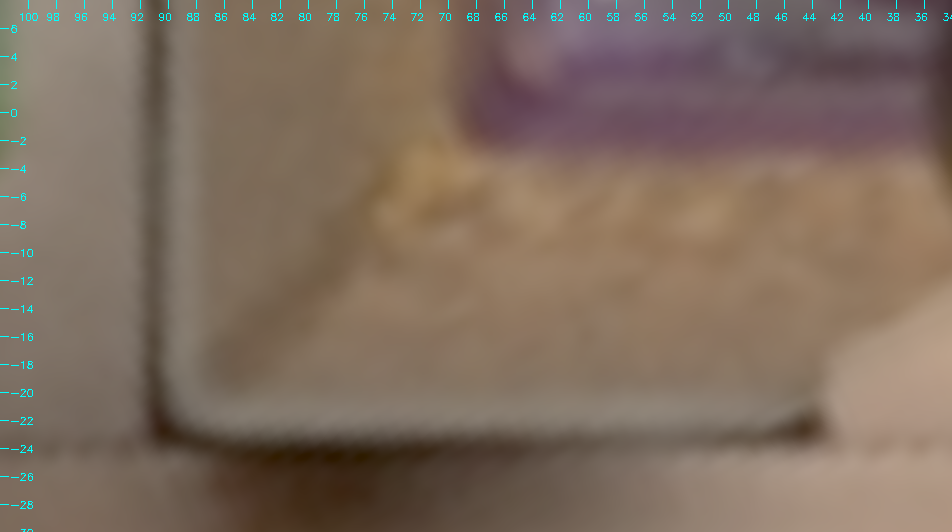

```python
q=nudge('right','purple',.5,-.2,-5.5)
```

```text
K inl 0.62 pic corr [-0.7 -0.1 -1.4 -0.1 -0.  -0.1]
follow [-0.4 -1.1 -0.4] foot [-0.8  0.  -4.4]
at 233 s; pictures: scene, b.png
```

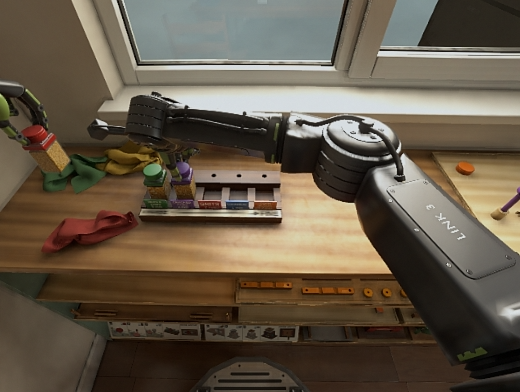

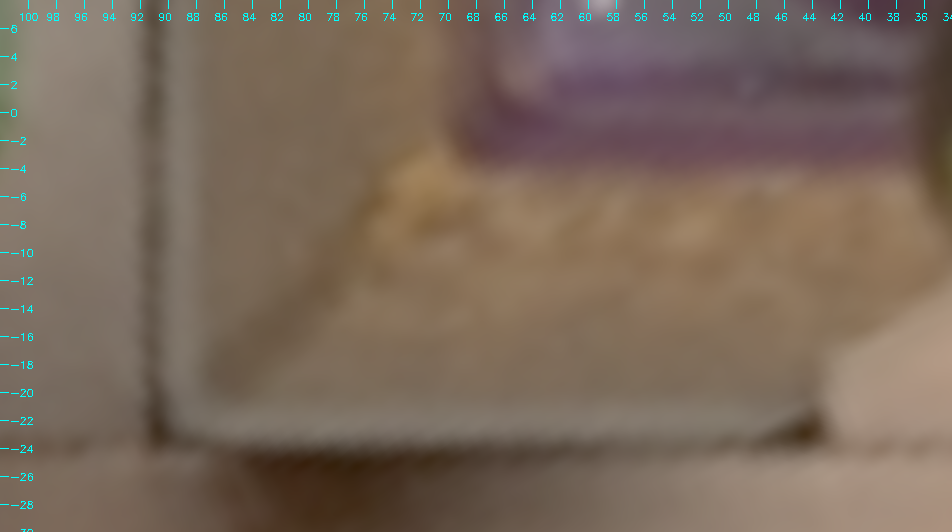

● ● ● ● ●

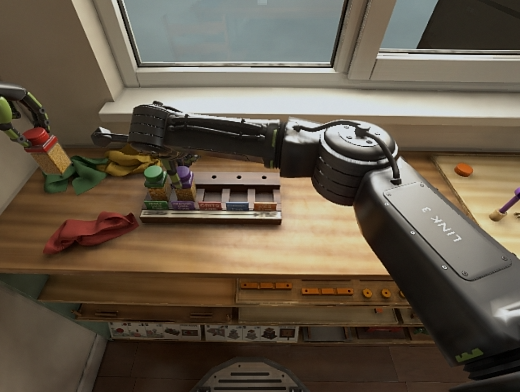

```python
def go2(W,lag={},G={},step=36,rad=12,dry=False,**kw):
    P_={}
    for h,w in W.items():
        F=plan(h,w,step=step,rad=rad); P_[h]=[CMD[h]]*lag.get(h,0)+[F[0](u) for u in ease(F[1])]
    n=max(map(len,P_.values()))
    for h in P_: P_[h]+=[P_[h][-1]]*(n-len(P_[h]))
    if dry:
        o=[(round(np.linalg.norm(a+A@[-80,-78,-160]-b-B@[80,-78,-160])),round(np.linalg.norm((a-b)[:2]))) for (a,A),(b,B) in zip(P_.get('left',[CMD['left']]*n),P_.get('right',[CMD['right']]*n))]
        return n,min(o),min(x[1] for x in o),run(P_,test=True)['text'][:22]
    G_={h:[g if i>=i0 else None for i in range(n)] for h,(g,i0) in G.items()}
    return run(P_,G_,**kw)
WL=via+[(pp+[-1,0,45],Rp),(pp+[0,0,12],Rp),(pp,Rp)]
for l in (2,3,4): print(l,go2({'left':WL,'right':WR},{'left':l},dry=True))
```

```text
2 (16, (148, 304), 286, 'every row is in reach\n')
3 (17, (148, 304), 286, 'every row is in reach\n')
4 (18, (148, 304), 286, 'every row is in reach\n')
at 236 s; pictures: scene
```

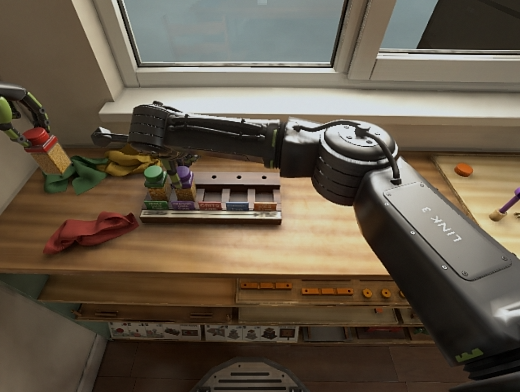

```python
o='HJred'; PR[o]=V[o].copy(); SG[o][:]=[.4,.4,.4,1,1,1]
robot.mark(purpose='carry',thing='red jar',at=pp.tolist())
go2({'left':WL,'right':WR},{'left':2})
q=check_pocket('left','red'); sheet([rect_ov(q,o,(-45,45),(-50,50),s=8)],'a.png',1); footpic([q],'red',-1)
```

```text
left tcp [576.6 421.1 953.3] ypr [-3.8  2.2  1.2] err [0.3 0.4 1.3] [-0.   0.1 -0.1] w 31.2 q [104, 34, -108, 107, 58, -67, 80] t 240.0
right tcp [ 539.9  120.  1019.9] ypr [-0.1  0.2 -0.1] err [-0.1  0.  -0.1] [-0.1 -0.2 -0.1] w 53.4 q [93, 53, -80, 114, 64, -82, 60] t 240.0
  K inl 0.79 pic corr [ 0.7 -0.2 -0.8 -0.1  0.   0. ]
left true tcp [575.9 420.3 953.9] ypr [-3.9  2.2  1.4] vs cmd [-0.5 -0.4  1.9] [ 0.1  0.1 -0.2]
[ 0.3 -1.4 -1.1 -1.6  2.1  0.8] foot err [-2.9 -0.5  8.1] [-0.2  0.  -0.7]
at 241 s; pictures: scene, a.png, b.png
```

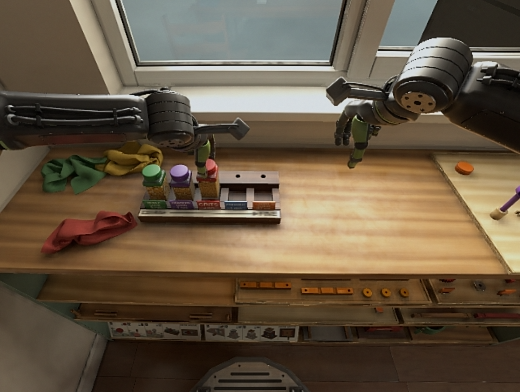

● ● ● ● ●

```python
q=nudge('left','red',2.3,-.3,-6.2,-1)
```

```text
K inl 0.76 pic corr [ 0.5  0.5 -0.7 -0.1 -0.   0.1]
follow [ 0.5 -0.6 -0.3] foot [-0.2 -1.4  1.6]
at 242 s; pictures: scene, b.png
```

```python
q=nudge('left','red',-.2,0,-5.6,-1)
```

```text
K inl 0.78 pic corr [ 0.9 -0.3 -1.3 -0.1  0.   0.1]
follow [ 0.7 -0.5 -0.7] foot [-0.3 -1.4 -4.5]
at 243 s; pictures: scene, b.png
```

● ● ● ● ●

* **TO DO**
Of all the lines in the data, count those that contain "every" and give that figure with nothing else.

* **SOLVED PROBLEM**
3